I paint the way I do because I am a gardener. I often crawl around in the dirt, tending my plants and studying them. I bring flowers and leaves into my studio when I'm working on a painting. Sometimes I even dig up plants roots and all to use as reference.

on my painting table, wild violets, nature study, Anne Butera, My Giant Strawberry

My paintings aren't photorealistic and I don't want them to be. Also, when I'm planning a painting I don't copy exactly what I see. I often move flowers or leaves in order to create a more pleasing composition. Even so, I do want what I'm painting to be botanically correct.

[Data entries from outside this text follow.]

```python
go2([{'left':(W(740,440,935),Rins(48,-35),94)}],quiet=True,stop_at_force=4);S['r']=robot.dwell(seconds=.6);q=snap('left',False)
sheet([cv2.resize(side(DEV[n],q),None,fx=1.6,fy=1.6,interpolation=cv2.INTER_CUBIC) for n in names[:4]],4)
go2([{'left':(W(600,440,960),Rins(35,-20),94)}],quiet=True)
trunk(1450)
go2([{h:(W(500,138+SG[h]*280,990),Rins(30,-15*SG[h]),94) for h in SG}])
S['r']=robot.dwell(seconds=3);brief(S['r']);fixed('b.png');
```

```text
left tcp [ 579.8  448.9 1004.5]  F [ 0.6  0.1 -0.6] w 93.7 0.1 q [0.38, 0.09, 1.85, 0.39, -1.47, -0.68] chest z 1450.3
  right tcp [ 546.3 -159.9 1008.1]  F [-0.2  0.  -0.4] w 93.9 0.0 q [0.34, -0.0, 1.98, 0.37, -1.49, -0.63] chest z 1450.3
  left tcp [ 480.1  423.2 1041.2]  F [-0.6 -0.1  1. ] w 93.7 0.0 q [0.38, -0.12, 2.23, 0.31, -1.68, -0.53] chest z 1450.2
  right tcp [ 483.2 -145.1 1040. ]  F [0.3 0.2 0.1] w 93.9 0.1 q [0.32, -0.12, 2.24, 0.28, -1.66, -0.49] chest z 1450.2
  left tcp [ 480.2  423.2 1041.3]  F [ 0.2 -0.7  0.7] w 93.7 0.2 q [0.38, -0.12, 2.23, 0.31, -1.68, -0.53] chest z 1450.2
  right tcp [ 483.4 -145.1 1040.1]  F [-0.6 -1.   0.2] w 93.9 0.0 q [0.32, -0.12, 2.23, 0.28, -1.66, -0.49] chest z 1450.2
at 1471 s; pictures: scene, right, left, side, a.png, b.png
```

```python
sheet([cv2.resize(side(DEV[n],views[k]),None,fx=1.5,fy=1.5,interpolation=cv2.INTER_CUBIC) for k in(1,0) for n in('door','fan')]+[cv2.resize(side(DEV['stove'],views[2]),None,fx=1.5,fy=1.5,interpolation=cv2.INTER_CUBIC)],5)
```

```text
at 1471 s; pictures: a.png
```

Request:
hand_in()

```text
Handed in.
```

marigolds, painting, watercolor, botanicals, Anne Butera, My Giant Strawberry

It's important to me. Being a gardener and a studier of my beloved plants directly influences my painting style. I also realized that I don't want that to change. Yao Cheng's style of painting is very popular right now, but I don't want to discard my style and preferences in order to jump on the popularity train. It isn't something I'd really thought about before.

watercolor, paint palette, on my painting table, geraniums, Anne Butera, My Giant Strawberry

Growing plants. Painting plants. The two are naturally connected in my mind. It seems almost too obvious even to mention.

And yet, it's fascinating to think about what influences an artist's style. There are so many factors. Experiences. Background. Inspirations. I think all of those things are also important factors in determining even non-artists' styles and tastes.

If you want to paint (or create in any way), I say follow your heart. Listen to who you are. Don't try to be someone else. Your style is there. You'll find it. The same goes for choosing art for your home. What's right, what goes together, what fits... if you love it, the art will be right, it will go with your other pieces and your furniture, it will fit.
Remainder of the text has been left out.